Insgesamt habe ich dieses Buch ein wenig anderes empfunden als die anderen Werke der Autorin. Obwohl auch diese vor geschichtlichen Informationen strotzen, hatte ich dennoch hier das Gefühl, dass der Schwerpunkt etwas mehr auf den historischen Fakten liegt, wahrscheinlich weil eben keine Hauptfigur gänzlich fiktiv ist. Das hat meinen Lesespaß jedoch nicht verringert, denn die Autorin schafft es wie keine zweite, die trockene deutsche Geschichte spannend zu verpacken: Sehr genau wird das, schon vor seinem Antritt als König, komplizierte Verhältnis zwischen Otto und seiner Familie gezeigt und natürlich auch die weiteren Schwierigkeiten während seinen anfänglichen Regierungsjahren. Otto bleibt dabei ein unheimlich neutraler Charakter. Als Leser habe ich ihn nie als extrem sympathisch noch als extrem unsympathisch empfunden. Er ist manchmal sehr hart, naiv und selbstgerecht, an anderen Stellen dann aber wieder sehr gütig und gerecht. Auch seine Brüder sind unheimlich facettenreich gezeichnet. Besonders Ottos älterer Bruder Thankmar hat sich mit seiner lockeren und spitzfindigen Art in mein Herz geschlichen. Der slawische Fürstensohn Tugomir ist ein recht zerrissener und damit interessanter Charakter. In jahrelanger Gefangenschaft bei seinen sächsischen Feinden, schwankt er zwischen der Treue zu seinem Volk und der Freundschaft, die sich langsam gegenüber einigen Sachsen entwickelt. Dennoch gibt er nie auf, steht zu seinen Grundsätzen und brachte mich mit seinem trockenen Humor manches Mal zum Lachen. Die immensen Unterschiede zwischen den Slawen und den Sachsen, vor allem auch in Glaubensfragen, werden besonders in dieser Zeit von Tugomirs Gefangenschaft deutlich und nachvollziehbar dargestellt und bilden einen Kernpunkt des Romans. DIe Informationen, die man hierüber erfährt, sind sehr spannend und haben mich auch dazu verleitet, nebenbei immer wieder mehr dazu im Internet nachzulesen.

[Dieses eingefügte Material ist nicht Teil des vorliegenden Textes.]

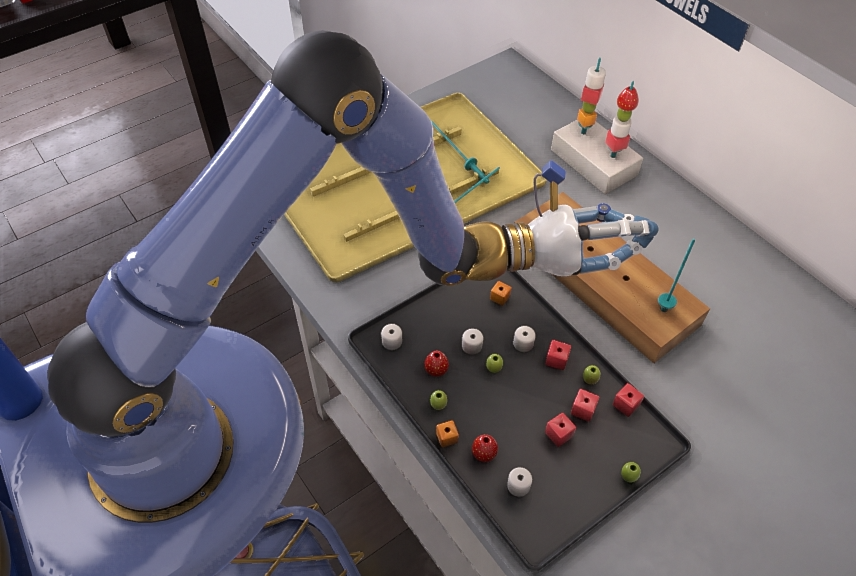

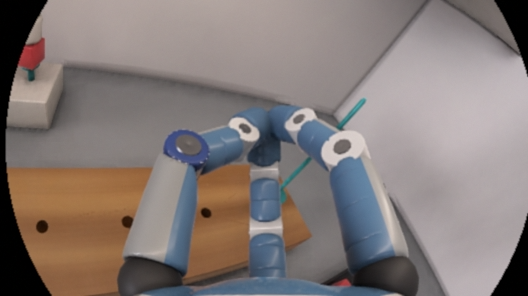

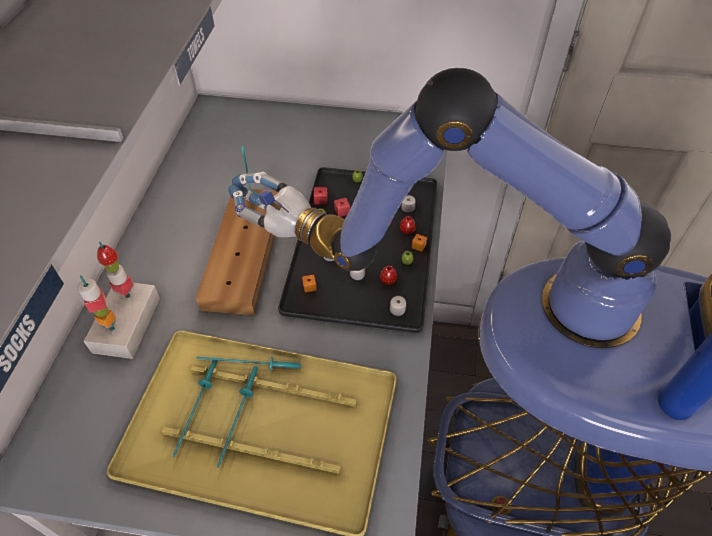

Was mir noch besonders aufgefallen ist: In diesem Buch haben wirklich alle Figuren Stärken und Schwächen - niemand ist absolut gut, aber auch niemand absolut böse. Jeder entwickelt sich irgendwie deutlich im Laufe der Handlung und zeigt verschiedene Seiten. Das ist der Autorin wirklich sehr gut gelungen, die Figuren kommen ohne jedliches Klischee aus und im Hinblick auf manch anderes Buch von ihr empfinde ich das als großen Unterschied. Einziges kleines Problem daran war für mich nur, dass die Personen dadurch teilweise ein wenig unnahbar erschienen.
"Ich bin nicht dein Freund. Ich bin dein Gefangener. Beides geht nicht, ganz gleich, was du dir einzureden versucht. Möglicherweise kommt irgendwann der Tag, da du dich für eines von beiden entscheiden musst."
Fazit
Wie immer macht dank Gablé Geschichte Spaß. Ein herrvoragend recherchierter, informativer und spannender Roman mit facettenreichen Figuren. Ich vergebe und warte bereits jetzt wieder auf den nächsten Roman der Autorin (der leider erst in zwei Jahren erscheint).